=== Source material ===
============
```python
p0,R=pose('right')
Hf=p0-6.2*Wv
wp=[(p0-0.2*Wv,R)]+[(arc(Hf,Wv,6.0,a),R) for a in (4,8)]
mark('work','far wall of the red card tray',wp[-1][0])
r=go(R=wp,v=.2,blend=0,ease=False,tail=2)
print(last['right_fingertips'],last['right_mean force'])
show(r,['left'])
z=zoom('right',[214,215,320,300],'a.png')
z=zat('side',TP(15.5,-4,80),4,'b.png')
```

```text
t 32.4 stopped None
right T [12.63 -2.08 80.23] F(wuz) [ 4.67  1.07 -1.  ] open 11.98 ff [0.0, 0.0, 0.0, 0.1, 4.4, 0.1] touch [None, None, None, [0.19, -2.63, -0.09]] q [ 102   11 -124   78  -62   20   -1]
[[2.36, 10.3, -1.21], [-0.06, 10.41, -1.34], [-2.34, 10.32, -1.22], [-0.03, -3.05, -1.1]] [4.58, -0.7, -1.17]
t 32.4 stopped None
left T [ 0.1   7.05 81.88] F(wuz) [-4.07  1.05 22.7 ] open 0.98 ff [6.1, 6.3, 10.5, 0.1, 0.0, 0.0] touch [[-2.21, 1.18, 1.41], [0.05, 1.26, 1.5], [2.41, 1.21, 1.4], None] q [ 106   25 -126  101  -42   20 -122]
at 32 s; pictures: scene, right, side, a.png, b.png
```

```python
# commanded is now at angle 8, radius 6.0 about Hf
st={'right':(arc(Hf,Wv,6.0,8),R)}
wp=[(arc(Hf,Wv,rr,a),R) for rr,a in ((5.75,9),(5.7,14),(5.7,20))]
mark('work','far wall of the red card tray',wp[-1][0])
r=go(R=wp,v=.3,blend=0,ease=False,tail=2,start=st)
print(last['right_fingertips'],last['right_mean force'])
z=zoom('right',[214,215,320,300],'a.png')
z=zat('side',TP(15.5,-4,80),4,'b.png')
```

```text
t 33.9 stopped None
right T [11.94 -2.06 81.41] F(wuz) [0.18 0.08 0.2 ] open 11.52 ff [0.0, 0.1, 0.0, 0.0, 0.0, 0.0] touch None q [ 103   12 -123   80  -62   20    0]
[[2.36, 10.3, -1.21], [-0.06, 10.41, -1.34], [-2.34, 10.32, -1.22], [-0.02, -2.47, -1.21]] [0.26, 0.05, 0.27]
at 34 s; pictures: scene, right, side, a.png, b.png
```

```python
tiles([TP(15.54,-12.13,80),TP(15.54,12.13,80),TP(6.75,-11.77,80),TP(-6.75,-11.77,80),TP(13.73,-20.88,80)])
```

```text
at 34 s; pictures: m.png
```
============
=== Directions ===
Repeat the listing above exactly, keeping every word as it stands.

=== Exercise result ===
```python
p0,R=pose('right')
Hf=p0-6.2*Wv
wp=[(p0-0.2*Wv,R)]+[(arc(Hf,Wv,6.0,a),R) for a in (4,8)]
mark('work','far wall of the red card tray',wp[-1][0])
r=go(R=wp,v=.2,blend=0,ease=False,tail=2)
print(last['right_fingertips'],last['right_mean force'])
show(r,['left'])
z=zoom('right',[214,215,320,300],'a.png')
z=zat('side',TP(15.5,-4,80),4,'b.png')
```

```text
t 32.4 stopped None
right T [12.63 -2.08 80.23] F(wuz) [ 4.67  1.07 -1.  ] open 11.98 ff [0.0, 0.0, 0.0, 0.1, 4.4, 0.1] touch [None, None, None, [0.19, -2.63, -0.09]] q [ 102   11 -124   78  -62   20   -1]
[[2.36, 10.3, -1.21], [-0.06, 10.41, -1.34], [-2.34, 10.32, -1.22], [-0.03, -3.05, -1.1]] [4.58, -0.7, -1.17]
t 32.4 stopped None
left T [ 0.1   7.05 81.88] F(wuz) [-4.07  1.05 22.7 ] open 0.98 ff [6.1, 6.3, 10.5, 0.1, 0.0, 0.0] touch [[-2.21, 1.18, 1.41], [0.05, 1.26, 1.5], [2.41, 1.21, 1.4], None] q [ 106   25 -126  101  -42   20 -122]
at 32 s; pictures: scene, right, side, a.png, b.png
```

```python
# commanded is now at angle 8, radius 6.0 about Hf
st={'right':(arc(Hf,Wv,6.0,8),R)}
wp=[(arc(Hf,Wv,rr,a),R) for rr,a in ((5.75,9),(5.7,14),(5.7,20))]
mark('work','far wall of the red card tray',wp[-1][0])
r=go(R=wp,v=.3,blend=0,ease=False,tail=2,start=st)
print(last['right_fingertips'],last['right_mean force'])
z=zoom('right',[214,215,320,300],'a.png')
z=zat('side',TP(15.5,-4,80),4,'b.png')
```

```text
t 33.9 stopped None
right T [11.94 -2.06 81.41] F(wuz) [0.18 0.08 0.2 ] open 11.52 ff [0.0, 0.1, 0.0, 0.0, 0.0, 0.0] touch None q [ 103   12 -123   80  -62   20    0]
[[2.36, 10.3, -1.21], [-0.06, 10.41, -1.34], [-2.34, 10.32, -1.22], [-0.02, -2.47, -1.21]] [0.26, 0.05, 0.27]
at 34 s; pictures: scene, right, side, a.png, b.png
```

```python
tiles([TP(15.54,-12.13,80),TP(15.54,12.13,80),TP(6.75,-11.77,80),TP(-6.75,-11.77,80),TP(13.73,-20.88,80)])
```

```text
at 34 s; pictures: m.png
```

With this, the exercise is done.